Amy Thorton

Amy Thorton

My research area is art and design for public health.

Through built investigations, illustration, photography, video, movement practices, narrative, the full-sensory experience of rural farming, community gatherings, and back country explorations, I explore the root cause for accelerating anthropogenic environmental destruction and human chronic disease: disconnection, divide, and lack of care.

I believe in order to address this challenge for human and planetary health and human to human reconnection, we must radically alter our methods of learning and communicating. I call on designers, artists, scientists, and the academy to eschew sensory-limiting, isolating, disembodied, sedentary, screen-based, occularcentric practices and employ full-sensory, embodied, and experiential modes of understanding, communication, and synthesizing. I believe that research and the communication of that research must also be experiential, full sensory, and embodied in order to grapple with the complex challenges with which we are faced.
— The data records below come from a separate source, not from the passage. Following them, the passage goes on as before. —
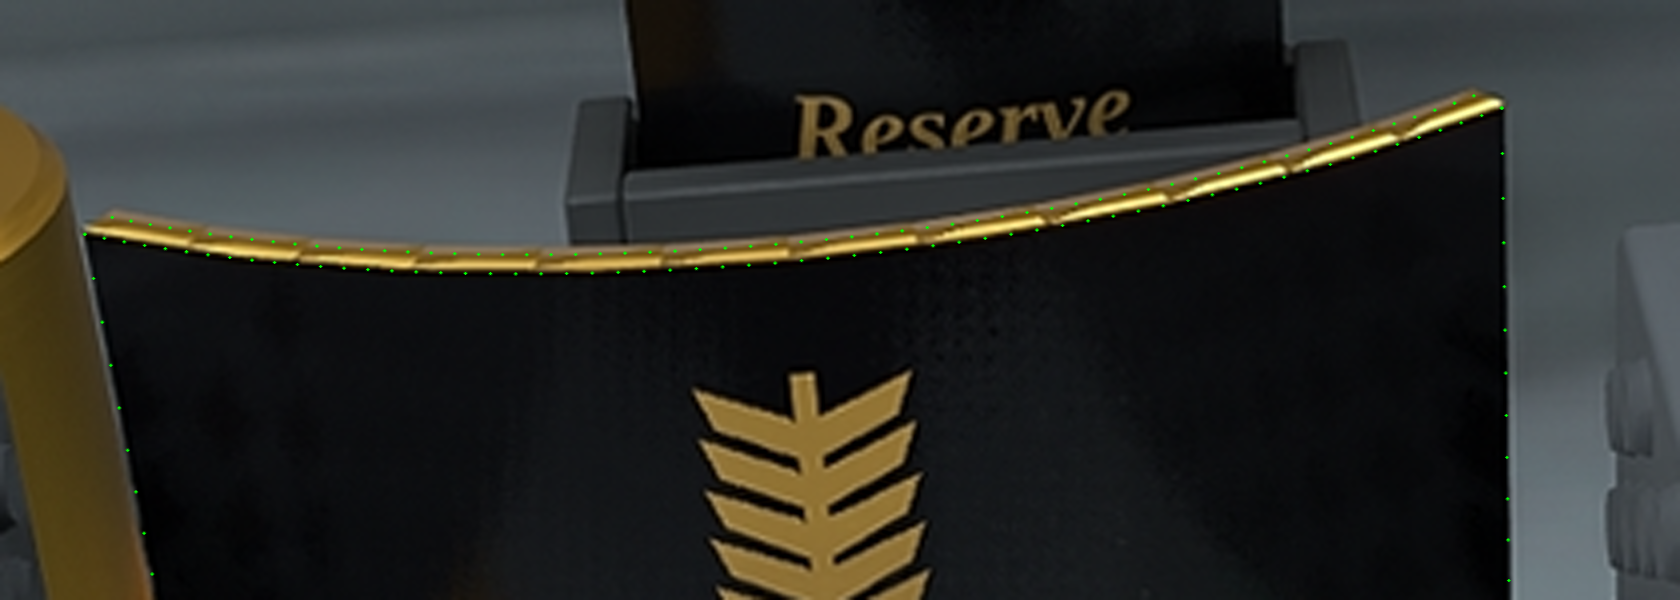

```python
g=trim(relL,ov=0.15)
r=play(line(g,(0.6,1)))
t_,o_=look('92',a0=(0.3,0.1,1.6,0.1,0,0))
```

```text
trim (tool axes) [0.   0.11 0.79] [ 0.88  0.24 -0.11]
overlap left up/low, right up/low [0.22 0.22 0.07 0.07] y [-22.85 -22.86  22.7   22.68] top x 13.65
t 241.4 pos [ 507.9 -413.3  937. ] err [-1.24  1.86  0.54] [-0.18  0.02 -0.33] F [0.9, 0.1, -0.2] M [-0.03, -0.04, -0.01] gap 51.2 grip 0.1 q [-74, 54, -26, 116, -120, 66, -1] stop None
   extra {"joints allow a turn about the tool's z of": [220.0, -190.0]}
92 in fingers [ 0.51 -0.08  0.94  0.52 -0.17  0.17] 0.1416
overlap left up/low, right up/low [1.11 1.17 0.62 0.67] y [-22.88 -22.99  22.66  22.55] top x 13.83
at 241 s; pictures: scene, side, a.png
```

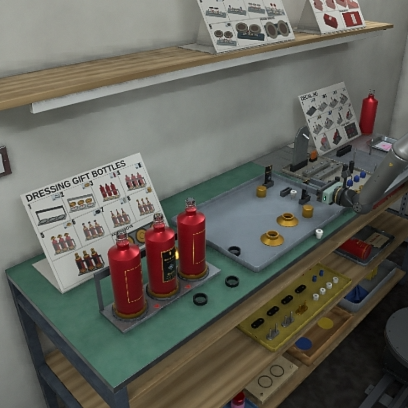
My work, therefore, explodes the confines of text and the occularcentric to include a multi-sensory, place-and-body based approach.

I am interested in empirical (or field study) design research and analysis. Implementing design and art installations which aim to inspire reconnections, I subsequently observe, document, collect informal, qualitative, and multi-sensory “data”, and communicate the outcomes through full-sensory experiential production which strives to provoke and engage the experiencer’s senses. Supporting this work, I deploy theoretical research based on intersectional feminism, indigenous knowledges, knowledge held by multi-species beings, and a canon (bibliography) of female and intersectional theorists.

My hope is to inspire and encourage reconnections to body, to natural environment, and to each other. My work is situated in the rural environment including its human and other-than-human community which has been largely neglected by academia and contemporary art. I enjoy trashing the anthropocentric concept of trans-urbanism and replacing it with trans-wilderness or trans-ruralism. Gastrointestinal microbes are from where?